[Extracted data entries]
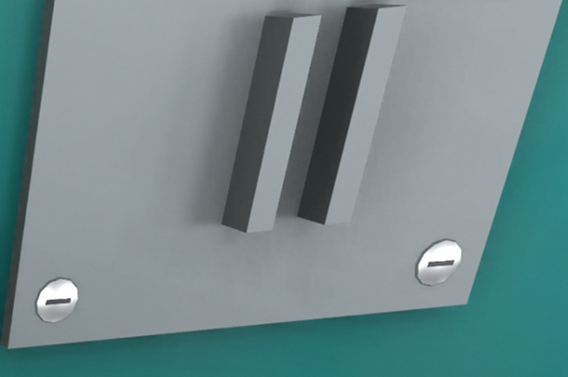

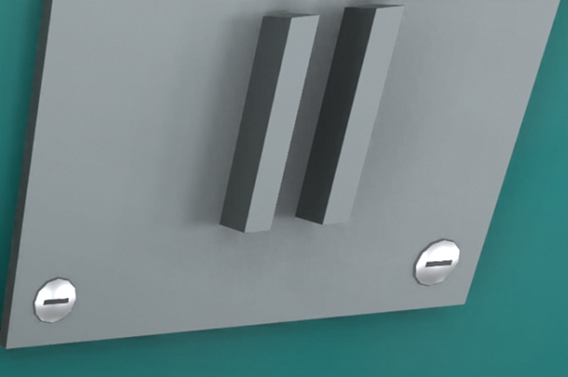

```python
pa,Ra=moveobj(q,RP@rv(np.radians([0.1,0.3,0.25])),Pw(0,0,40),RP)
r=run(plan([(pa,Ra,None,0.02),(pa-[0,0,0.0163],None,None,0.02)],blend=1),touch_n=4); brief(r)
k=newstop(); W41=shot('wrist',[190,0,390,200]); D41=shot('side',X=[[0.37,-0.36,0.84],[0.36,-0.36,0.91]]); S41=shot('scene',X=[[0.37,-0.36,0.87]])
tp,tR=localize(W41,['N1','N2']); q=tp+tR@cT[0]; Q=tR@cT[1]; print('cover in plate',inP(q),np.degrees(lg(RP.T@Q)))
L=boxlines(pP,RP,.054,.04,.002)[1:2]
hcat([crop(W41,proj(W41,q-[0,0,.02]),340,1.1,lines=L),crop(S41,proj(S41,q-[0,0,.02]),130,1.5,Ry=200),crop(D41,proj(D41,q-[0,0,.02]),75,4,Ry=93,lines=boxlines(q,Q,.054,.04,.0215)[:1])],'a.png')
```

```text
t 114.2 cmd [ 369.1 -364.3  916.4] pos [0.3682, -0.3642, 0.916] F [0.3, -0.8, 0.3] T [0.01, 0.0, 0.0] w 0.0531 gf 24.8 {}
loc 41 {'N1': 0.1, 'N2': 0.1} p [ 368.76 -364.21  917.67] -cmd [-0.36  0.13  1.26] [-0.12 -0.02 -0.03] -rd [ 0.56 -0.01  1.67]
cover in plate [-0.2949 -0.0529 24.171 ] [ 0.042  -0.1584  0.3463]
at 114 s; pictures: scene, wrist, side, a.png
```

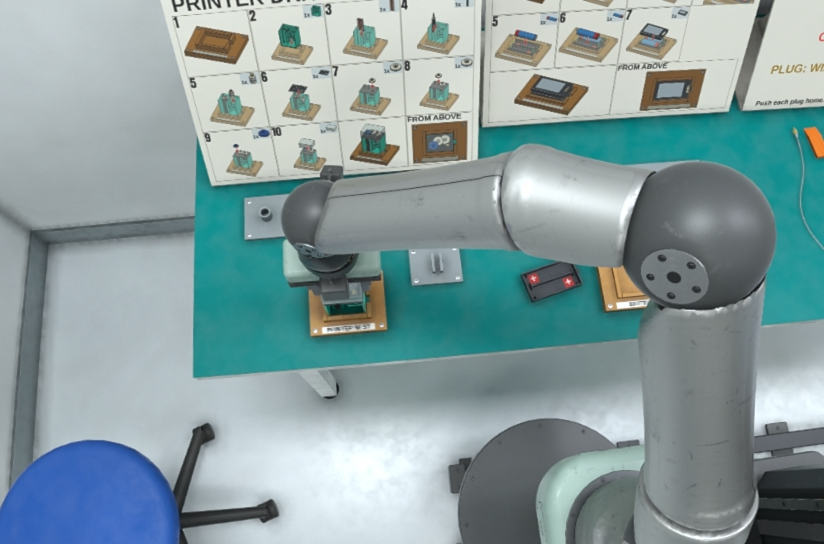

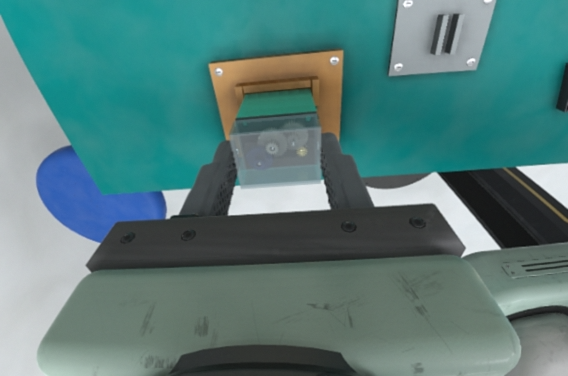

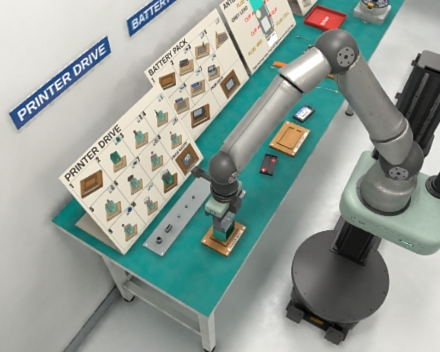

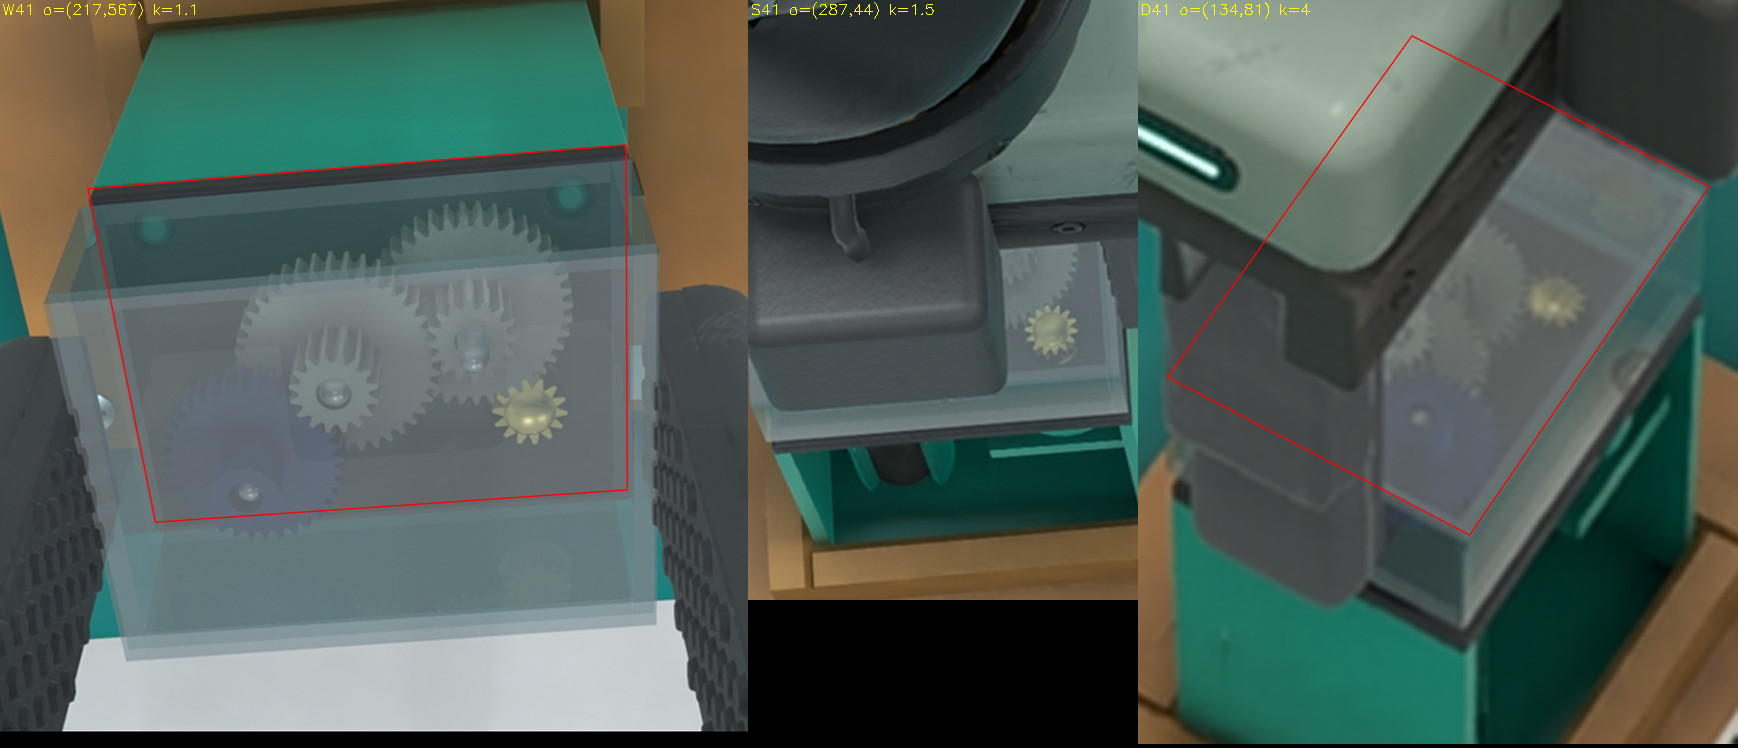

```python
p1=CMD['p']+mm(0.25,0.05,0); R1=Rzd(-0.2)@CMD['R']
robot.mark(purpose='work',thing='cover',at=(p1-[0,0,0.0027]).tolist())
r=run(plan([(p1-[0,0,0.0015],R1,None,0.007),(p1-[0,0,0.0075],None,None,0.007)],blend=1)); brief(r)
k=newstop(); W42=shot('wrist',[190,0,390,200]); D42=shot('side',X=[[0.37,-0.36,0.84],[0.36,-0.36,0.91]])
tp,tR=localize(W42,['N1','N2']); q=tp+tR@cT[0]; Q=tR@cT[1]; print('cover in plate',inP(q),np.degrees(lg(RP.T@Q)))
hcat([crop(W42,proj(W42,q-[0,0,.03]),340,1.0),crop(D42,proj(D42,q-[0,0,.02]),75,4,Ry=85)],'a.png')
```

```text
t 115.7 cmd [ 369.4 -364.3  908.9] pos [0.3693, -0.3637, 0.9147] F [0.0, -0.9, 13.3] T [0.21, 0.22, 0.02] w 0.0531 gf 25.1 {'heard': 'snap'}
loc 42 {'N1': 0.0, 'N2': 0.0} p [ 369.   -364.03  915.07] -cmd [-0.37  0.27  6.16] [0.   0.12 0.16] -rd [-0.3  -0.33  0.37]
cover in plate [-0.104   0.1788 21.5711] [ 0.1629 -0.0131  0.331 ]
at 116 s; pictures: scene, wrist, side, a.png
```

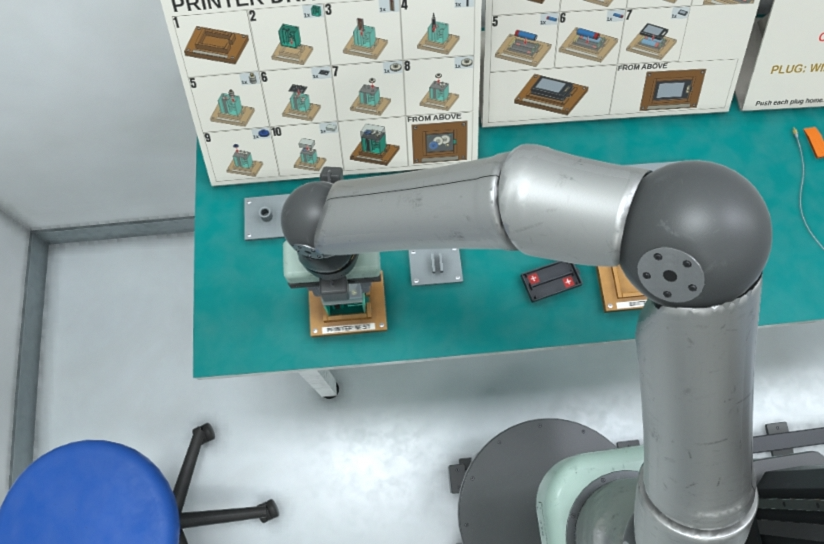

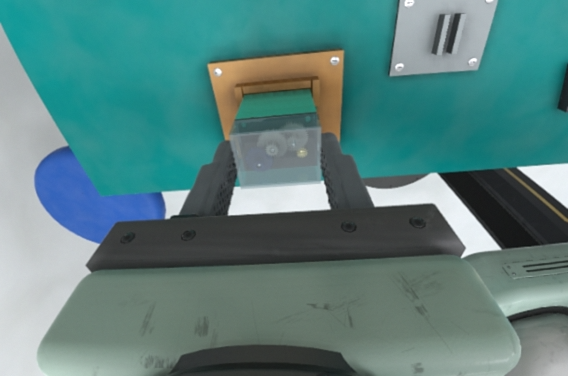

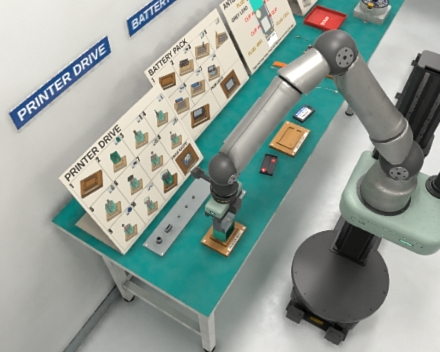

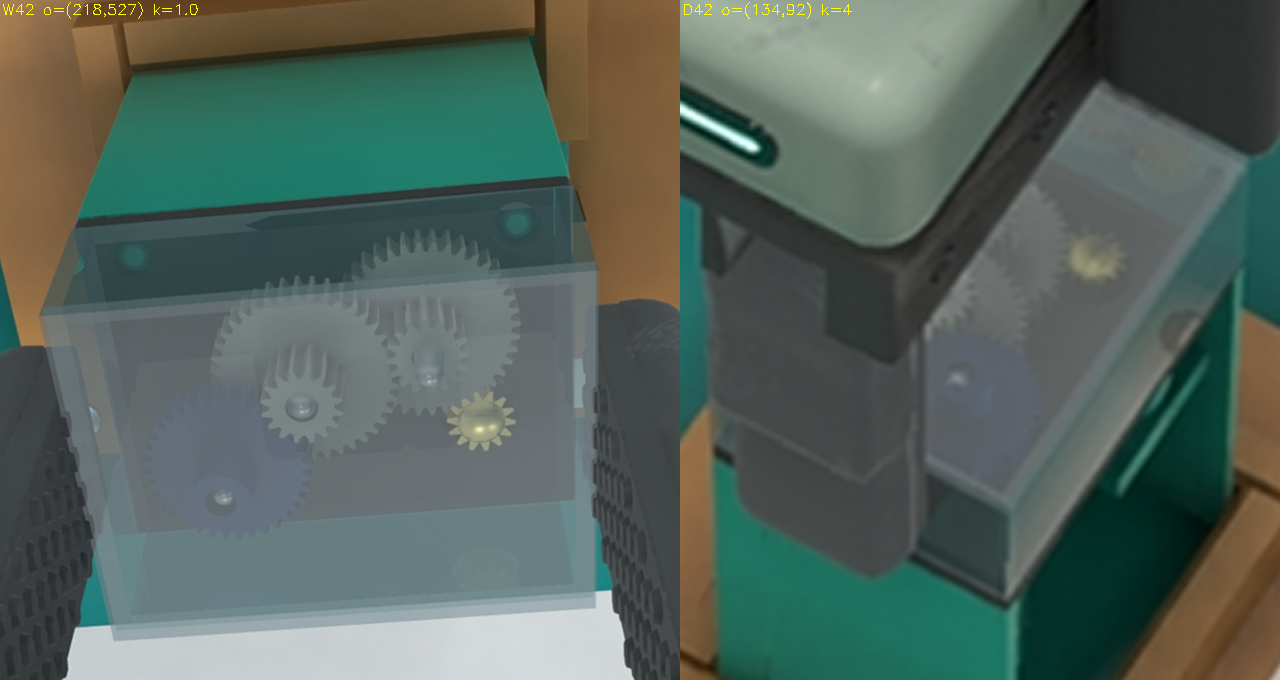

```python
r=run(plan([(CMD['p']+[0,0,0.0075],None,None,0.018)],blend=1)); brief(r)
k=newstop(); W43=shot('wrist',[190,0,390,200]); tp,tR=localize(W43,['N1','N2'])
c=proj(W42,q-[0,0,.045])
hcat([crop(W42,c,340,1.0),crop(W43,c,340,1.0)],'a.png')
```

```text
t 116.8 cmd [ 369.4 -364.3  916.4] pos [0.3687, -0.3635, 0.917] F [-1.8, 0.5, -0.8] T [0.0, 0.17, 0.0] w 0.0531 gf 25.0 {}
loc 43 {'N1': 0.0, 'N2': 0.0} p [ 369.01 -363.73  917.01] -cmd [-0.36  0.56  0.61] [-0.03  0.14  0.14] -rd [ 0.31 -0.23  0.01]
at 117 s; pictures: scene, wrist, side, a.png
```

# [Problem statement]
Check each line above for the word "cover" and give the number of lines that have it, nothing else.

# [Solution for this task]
5